Select Committee on Public Administration Fifth Report


The Appointed Members

Principles of appointment

128. The same essential principles will apply to the appointed members as to the elected ones. For the new second chamber to be credible and have authority, its appointed members must be independent minded people, not just perceived as the recipients of party patronage. They must bring expertise from the professions, science, the arts and other walks of life which are under-represented in politics. And they must help to redress the imbalances amongst the elected members and to promote diversity.

Balance between independent members and party nominees

129. With 60 per cent of the members elected, the balance remaining to be appointed is 40 per cent. Of the appointed members, we propose that half (20 per cent of the total) should be party nominees, and half (20 per cent of the total) should be independent members sitting on the cross benches.

Justification for retaining party nominees

130. In their separate proposals published during our inquiry, both the Conservatives and the Liberal Democrats have proposed that all the party representatives in the new House should be elected members, leaving appointment only for the cross benchers. We believe there continues to be a justification for some party nominees, but not in the proportion (55 per cent) proposed in the White Paper. That is why in our proposals we have reduced the proportion of party nominees to 20 per cent.

131. We expect the parties to continue to nominate members of two kinds. First, former Prime Ministers, Cabinet Ministers, party leaders and other senior MPs who want to continue to serve in Parliament, but to retire from the House of Commons. In future such figures would have no routine expectation of a seat in the second chamber, but would have to take their chance within their party's quota. However, those who have served with distinction in Parliament and Government can and should be able to make a contribution in the second chamber. We do not subscribe to the denigration of party politicians and believe that they may have a valuable role to play in the reformed second chamber. Second, the parties will continue to nominate experts similar to those who sit on the cross benches, but who have a party affiliation. Not all experts are non-political: to take examples from three recent appointments, Lord Winston professor of gynaecology (Labour), Lord Wallace of Saltaire, professor of international relations (Liberal Democrat), and Lord Norton of Louth, professor of government (Conservative) are all distinguished experts in their respective fields who take the party whip. We hope the parties will continue to nominate such people, and not take an unduly narrow view of who is 'sound' politically, and not simply use their lists to recycle MPs. Examples of MPs 'selling' their seats to the party managers, often just before General Elections, in exchange for places in the Lords, is the sort of practice that brings discredit on all concerned, and on the institution itself.

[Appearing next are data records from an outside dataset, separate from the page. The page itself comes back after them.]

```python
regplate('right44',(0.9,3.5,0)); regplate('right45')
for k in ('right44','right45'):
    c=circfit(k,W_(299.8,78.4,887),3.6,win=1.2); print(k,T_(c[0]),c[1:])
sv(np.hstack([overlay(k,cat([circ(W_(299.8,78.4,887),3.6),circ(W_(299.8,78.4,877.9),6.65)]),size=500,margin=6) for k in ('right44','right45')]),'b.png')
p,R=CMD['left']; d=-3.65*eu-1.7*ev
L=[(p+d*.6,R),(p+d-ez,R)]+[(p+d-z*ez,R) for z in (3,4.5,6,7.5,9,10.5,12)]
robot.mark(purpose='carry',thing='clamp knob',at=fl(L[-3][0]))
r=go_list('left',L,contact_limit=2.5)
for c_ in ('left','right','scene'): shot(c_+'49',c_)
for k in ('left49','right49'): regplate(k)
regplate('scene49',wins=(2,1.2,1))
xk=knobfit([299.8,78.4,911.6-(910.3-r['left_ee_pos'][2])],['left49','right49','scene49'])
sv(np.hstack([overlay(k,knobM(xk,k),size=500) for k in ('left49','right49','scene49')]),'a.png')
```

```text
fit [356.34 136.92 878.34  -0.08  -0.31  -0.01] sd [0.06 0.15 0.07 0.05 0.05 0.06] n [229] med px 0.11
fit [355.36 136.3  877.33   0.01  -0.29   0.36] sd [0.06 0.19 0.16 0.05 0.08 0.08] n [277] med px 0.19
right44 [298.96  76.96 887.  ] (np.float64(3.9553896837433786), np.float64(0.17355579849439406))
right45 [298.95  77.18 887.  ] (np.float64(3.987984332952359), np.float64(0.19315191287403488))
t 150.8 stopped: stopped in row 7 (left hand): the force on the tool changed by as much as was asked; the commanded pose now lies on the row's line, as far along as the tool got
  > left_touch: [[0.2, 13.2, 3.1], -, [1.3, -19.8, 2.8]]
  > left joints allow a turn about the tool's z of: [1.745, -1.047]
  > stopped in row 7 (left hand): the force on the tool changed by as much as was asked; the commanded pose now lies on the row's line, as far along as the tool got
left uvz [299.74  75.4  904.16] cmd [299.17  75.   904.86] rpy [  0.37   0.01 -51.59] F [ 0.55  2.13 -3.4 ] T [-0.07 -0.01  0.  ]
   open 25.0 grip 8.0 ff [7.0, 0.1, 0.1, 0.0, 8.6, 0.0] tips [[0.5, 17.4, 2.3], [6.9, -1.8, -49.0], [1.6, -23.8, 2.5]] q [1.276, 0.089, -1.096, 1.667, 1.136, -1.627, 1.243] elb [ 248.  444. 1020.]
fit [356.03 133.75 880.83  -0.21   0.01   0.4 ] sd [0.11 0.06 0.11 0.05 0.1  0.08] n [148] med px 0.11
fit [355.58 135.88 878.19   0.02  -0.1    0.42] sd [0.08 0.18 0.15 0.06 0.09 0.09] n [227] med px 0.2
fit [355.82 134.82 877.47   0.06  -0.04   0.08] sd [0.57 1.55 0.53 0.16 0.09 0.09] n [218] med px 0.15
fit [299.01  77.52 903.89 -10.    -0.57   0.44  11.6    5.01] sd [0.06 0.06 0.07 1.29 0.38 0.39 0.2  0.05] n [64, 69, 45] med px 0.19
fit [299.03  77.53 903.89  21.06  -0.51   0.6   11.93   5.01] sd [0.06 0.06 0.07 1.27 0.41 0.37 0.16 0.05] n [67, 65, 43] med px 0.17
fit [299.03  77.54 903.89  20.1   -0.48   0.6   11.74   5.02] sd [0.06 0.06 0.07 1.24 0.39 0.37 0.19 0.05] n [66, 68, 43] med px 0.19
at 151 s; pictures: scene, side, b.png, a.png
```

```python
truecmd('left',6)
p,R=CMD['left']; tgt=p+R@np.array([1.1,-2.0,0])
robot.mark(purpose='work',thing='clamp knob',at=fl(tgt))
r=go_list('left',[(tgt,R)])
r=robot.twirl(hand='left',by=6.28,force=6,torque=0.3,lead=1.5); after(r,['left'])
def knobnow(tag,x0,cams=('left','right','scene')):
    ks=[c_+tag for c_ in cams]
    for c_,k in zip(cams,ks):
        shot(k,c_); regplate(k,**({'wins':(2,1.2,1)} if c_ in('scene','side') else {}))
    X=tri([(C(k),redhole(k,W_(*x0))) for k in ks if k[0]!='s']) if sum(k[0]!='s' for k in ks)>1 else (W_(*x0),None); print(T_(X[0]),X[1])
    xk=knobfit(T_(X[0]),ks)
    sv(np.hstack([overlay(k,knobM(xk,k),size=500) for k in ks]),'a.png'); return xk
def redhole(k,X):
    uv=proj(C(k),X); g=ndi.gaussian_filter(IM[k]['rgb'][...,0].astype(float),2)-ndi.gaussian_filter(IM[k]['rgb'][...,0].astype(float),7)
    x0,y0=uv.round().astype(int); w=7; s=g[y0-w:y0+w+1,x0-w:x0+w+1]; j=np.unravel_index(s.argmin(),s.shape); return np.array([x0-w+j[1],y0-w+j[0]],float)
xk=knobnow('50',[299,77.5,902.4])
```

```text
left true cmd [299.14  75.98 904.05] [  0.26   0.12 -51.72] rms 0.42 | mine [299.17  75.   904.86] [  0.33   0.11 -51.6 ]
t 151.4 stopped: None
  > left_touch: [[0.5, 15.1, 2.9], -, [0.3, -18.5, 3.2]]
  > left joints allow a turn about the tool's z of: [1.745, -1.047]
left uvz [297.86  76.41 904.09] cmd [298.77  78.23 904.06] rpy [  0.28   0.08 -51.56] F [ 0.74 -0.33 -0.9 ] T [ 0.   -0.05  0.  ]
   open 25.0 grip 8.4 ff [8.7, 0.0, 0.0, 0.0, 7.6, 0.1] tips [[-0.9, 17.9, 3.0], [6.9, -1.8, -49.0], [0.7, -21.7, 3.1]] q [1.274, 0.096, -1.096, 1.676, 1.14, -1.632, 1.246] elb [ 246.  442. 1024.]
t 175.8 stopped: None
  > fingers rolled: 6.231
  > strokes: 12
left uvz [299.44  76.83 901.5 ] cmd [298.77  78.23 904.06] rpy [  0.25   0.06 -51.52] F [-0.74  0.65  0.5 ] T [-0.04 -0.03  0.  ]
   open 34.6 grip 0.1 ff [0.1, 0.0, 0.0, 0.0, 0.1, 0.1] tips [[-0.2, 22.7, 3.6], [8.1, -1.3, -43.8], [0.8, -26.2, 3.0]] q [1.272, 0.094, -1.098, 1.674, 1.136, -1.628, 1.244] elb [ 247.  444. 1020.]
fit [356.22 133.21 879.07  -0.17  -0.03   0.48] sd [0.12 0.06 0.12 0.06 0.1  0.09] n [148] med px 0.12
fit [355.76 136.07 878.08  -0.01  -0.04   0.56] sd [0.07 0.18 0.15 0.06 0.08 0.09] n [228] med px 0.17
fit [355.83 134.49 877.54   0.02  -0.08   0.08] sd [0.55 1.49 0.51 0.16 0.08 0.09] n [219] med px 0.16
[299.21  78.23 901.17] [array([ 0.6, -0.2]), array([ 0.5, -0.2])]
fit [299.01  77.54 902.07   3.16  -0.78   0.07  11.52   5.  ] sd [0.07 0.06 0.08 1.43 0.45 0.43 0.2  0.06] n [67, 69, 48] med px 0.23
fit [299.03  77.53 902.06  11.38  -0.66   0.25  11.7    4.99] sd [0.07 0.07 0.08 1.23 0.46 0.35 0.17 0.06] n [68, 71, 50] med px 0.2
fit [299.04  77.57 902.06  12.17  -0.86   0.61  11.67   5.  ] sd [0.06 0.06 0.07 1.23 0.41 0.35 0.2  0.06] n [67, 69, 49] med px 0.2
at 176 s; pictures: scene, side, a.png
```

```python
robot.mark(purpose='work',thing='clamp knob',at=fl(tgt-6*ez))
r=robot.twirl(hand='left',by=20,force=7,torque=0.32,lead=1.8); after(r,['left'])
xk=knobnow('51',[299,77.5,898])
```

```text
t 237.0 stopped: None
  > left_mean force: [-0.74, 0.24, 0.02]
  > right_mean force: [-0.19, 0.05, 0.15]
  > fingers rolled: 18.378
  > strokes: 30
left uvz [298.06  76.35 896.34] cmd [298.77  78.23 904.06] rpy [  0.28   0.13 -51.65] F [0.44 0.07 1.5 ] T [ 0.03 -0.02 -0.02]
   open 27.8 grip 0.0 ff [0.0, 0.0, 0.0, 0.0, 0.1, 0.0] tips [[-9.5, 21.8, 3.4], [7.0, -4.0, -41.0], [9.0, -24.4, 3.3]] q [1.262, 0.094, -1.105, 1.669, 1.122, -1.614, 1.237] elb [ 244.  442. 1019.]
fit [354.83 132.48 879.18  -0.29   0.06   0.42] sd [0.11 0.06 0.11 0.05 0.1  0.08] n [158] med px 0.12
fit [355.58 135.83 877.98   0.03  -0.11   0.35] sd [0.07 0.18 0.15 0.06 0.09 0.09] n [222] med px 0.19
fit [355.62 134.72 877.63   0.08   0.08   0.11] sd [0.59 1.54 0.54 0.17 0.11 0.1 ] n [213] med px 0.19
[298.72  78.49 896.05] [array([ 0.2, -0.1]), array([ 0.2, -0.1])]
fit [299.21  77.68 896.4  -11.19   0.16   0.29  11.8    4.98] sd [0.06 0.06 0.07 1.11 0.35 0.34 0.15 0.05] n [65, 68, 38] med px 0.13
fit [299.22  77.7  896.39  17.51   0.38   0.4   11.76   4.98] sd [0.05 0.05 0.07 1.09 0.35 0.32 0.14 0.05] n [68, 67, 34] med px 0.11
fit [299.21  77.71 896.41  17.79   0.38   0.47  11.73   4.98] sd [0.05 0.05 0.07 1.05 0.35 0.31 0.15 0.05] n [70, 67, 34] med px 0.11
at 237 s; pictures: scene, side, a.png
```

132. We believe that there should be a robust filter to ensure that those nominated by parties are acceptable, and that the Appointments Commission (see below) should have the final say. This would help to underpin the credibility of these appointments, by subjecting them to a check that would ensure that they were people of merit and not merely the recipients of party patronage. This recommendation was fundamental to the Royal Commission's report, and we very much regret that it was not accepted by the Government in the White Paper. In his evidence to us, Lord Wakeham described the practical advantages to the parties themselves in having a body of this kind to make the final selection.[59] The Lord Chancellor, in talking to the Committee, seemed willing to contemplate such a role for the Commission, as long as it selected from shortlists supplied by the parties.[60]

133. We recommend that the parties should submit lists of party nominees to the Appointments Commission, ranked if they wish in order of preference, but that the Commission should make the final selection. If the Prime Minister can choose the Archbishop of Canterbury from names submitted to him by the Church of England, there should be no difficulty about an independent appointments commission choosing from names submitted by the parties. The Appointments Commission would take the final decision on those who are to represent their parties. If the Government is unable to agree to this recommendation, which we regard as fundamental, then we recommend that there should be no separate element of party nominees in the second chamber and that its composition should consist of 70 per cent directly elected members and 30 per cent independent appointees.

134. We note that the Government is completely silent about the process by which nominations from the parties will be found. We find this a disturbing omission. There is no mention of the 'Nolan' principles on public appointments or of the need for the selection process to be open to public scrutiny. We believe that the parties should be required to publish the details of their procedures for selecting their nominees for the second chamber and that these procedures should be monitored by the Appointments Commission.

Length of term for appointed members

135. The Royal Commission proposed 15 year terms for both appointed and elected members. The Government do not believe that the two categories of members need necessarily serve terms of equivalent length. We believe that they should as far as possible, to underline the equivalent status of each category, and to ensure parity of esteem between them. Under the White Paper proposals and under our revised scheme three quarters of the total members are likely to get into the Lords because they have been nominated by their party, whether for election or for appointment. The same considerations about buttressing their independence from their party apply in each case.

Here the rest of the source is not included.